Anyone with a memory that stretches back to 2015 might view that statement with skepticism. Three years ago, it was announced the city and the University of Iowa had entered into a partnership to bring a bike-share program to Iowa City. Hopes were high, a request for bids was issued, the city had funding in place to build the program’s infrastructure. Then nothing happened.
Or rather, nothing happened in Iowa City, but something big happened to the bike-share business.
In 2015, the model for bike-sharing programs began to rapidly shift from a system with centralized kiosks where bike are checked out and returned, to a dockless one modeled on programs that had recently launched in Beijing, Shanghai and other major Chinese cities.
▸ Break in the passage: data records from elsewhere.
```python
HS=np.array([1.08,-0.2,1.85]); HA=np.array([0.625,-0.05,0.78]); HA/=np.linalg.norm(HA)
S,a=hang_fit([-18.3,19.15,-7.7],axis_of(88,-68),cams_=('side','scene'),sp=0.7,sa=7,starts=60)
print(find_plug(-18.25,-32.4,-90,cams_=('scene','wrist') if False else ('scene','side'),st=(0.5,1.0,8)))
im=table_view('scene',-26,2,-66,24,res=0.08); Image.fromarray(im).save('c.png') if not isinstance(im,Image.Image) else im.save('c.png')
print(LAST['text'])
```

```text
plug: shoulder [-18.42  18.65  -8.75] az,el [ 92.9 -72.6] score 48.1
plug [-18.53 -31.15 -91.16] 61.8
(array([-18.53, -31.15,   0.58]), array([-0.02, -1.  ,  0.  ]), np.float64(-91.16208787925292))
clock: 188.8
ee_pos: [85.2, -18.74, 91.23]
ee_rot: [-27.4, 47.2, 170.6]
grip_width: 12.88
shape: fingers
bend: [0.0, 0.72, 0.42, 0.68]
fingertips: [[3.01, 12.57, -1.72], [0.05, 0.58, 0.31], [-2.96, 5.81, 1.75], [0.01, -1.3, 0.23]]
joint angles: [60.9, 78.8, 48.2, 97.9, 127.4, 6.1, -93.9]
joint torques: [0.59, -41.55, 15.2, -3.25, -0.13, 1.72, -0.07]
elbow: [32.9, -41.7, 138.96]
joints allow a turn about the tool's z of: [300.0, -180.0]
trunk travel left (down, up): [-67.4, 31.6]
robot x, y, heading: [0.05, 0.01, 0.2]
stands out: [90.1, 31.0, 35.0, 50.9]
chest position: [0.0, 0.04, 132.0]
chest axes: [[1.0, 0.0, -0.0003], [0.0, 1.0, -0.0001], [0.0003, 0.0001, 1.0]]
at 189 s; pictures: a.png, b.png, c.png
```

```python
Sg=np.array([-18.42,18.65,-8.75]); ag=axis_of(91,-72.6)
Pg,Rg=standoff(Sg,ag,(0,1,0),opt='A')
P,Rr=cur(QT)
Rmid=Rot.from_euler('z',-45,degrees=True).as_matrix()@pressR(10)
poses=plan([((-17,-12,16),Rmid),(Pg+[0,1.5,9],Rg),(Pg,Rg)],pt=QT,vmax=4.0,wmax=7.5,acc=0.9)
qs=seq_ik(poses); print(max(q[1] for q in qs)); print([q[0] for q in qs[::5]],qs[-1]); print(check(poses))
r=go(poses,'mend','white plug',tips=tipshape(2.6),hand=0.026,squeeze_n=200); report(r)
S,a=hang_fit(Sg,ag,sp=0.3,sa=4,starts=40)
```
A dockless bike-share program uses self-locking bikes equipped with digital locks and GPS trackers. Anyone can locate and rent a bike using a smartphone app. In Iowa City, it will also be possible to unlock and rent a bike using a debit or credit card.
Not only is a dockless system more flexible than a kiosk-based one, allowing the distribution of bikes to be easily shifted to areas with the greatest demand, it also doesn’t have the same infrastructure costs associated with building and maintaining rental kiosks.
As the potential advantages of the new dockless system became apparent in 2015, the city put its decision about the bike-sharing program on hold. Earlier this year, it solicited bids for a dockless system.
“We are in the final steps of selecting a vendor,” Nagle-Gamm said. Bids from three companies are currently under consideration. This time, no grant money or partnerships to help cover expenses is needed. “The [winning] company will bear all the costs of setting up and running the system,” Nagle-Gamm explained.
Until a company is selected, it isn’t possible to say how much it will cost to rent a bike. Around the country, the average fee is $1 for 30 minutes. But in some cities, such as College Station, Texas (home of Texas A&M), it’s much cheaper — 50 cents an hour.
Dockless bike-share programs in bigger municipalities — including New York, Washington, D.C. and Dallas — have run into problems. In addition to problems with the bikes being vandalized, each of those cities allowed multiple companies to set up programs. More programs meant more bikes, which led to large numbers of unused bikes taking up room on city sidewalks. People complained, and cities responded by imposing limits on the number of bikes in the dockless programs. Some of the bigger bike-share companies decided pull out of cities that have imposed new restrictions.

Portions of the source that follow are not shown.